I hummed. “Yeah, I could see that. But you have magic.” I pointed my water at her before twisting the lid off and taking a sip. “Can’t you just turn them into a toad if any of them tried to, you know, eat you?”
“Uh… I guess.” Tabby wrapped her hands around her bottle of water, not opening it, her fingers rubbing up and down the condensation coming off the sides of it. “I mean, if we knew how.”
My brows shot up. “What do you mean know how? Don’t you?”
“I mean, sure, I know how… theoretically.” Tabby grimaced, tapping the lid of her water bottle.
“I don’t understand.”
Tabby sighed. “Most witches know basic spells. Charms. Transmogrification. Glamours. Potion making. The usual.” She paused, her eyes lifting to mine a kind of despair in her mismatched eyes. “Then there are others… like me. Who focus more on the academic side of things.”
“What does that mean?” I cocked my head to the side.
Her voice was small. So small that I barely could make out her words even with my super hearing. “I can’t do magic.”
“Oh. Oh! Tabby!” I blinked, realizing what that meant. “Why would you risk coming to the academy if you can’t do magic? You can’t even defend yourself.”
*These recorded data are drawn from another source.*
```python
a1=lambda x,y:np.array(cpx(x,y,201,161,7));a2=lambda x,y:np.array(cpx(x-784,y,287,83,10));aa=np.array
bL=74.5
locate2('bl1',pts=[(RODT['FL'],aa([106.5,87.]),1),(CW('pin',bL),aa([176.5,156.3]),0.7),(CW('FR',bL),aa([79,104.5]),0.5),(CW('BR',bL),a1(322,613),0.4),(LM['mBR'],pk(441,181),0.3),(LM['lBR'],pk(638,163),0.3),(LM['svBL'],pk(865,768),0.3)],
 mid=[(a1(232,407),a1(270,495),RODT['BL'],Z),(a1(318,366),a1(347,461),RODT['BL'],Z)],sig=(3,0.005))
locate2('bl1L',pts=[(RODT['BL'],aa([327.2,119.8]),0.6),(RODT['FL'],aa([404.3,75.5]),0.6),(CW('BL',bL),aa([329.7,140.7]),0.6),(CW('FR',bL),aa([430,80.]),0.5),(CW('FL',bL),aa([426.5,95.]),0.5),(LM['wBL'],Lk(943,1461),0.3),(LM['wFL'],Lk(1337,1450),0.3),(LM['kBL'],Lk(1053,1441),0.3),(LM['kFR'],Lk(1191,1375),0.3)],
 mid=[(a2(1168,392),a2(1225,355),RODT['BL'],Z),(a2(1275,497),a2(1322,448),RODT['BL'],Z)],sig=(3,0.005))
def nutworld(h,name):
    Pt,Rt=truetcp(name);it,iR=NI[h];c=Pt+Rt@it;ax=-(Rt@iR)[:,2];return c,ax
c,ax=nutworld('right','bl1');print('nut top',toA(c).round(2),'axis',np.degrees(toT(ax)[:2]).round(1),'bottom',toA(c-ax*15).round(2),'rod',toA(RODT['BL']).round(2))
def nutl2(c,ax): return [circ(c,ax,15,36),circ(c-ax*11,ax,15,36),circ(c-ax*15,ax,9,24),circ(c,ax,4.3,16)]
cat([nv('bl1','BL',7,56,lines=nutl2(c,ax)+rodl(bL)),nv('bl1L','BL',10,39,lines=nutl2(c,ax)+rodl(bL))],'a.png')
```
Tabby’s face changed, a fierce look of determination taking over. “Hey, I’m as much a witch as any of the others. My family’s line goes back for hundreds of years. My ancestors were sorcerers to kings and queens. So what if I don’t have any of that flashy magic?”
She set her water aside as she opened her bag and started pulling out notebooks and a large tome. “I have something better. Intellect.”
“Oh, really?” Trying to sound enthusiastic but mentally concocting a plan to keep an eye on the witch while she was at the academy. Could I get a hunter to shadow her?
I worried about telling my parents. They might do something drastic like refusing to let witches attend the academy that didn’t have actual physical magic. And I couldn’t do that to Tabby. Not when she was helping me figure out my own powers.
“So…” Tabby placed the thick tome on the coffee table in front of her.
Its cover was made of an aged leather, the spine laced up with some kind of rubbery looking string. There were words written on the front at some point but they had worn off long ago.
Tabby flicked through the pages until she landed on the one she wanted and then pulling open her notebook. “Enough about me. Let’s talk about you.”
“Me? Oh, yeah. Okay. What do you want to know?” I crossed one leg over the other and leaned back in my chair.
Staring at me like she was some kind of therapist and I was her patient. I supposed in a way I was. If I couldn’t get my powers under control that could be my future. Locked away in a padded room where I couldn’t accidentally hurt anyone.
Taking a deep breath to remind myself that it wasn’t going to happen. That was why Tabby was here, I prepared myself for her questions.
Tabby peered down at her notebook, twirling a pen between her fingers. “Let’s start at the beginning. When were you born?”
“You want to know my birthday?” My lips twisted to the side. Did that really matter?
“It doesn’t need to be the exact date,” Tabby clarified, quickly. “How old are you will suffice?”
Then why didn’t she say that in the first place?
“I’m twenty-five.”
Tabby scribbled in her notebook. “And was it a normal pregnancy?”
My lips pursed. What the fuck? “Uh… I’ve never been pregnant.”
Tabby’s eyes flicked up to mine. “I meant, your mom.”
“Oh,” I said then shrugged. “How the hell am I supposed to know?”
“You never talked about it?”
I shrugged a shoulder again. “It never came up.”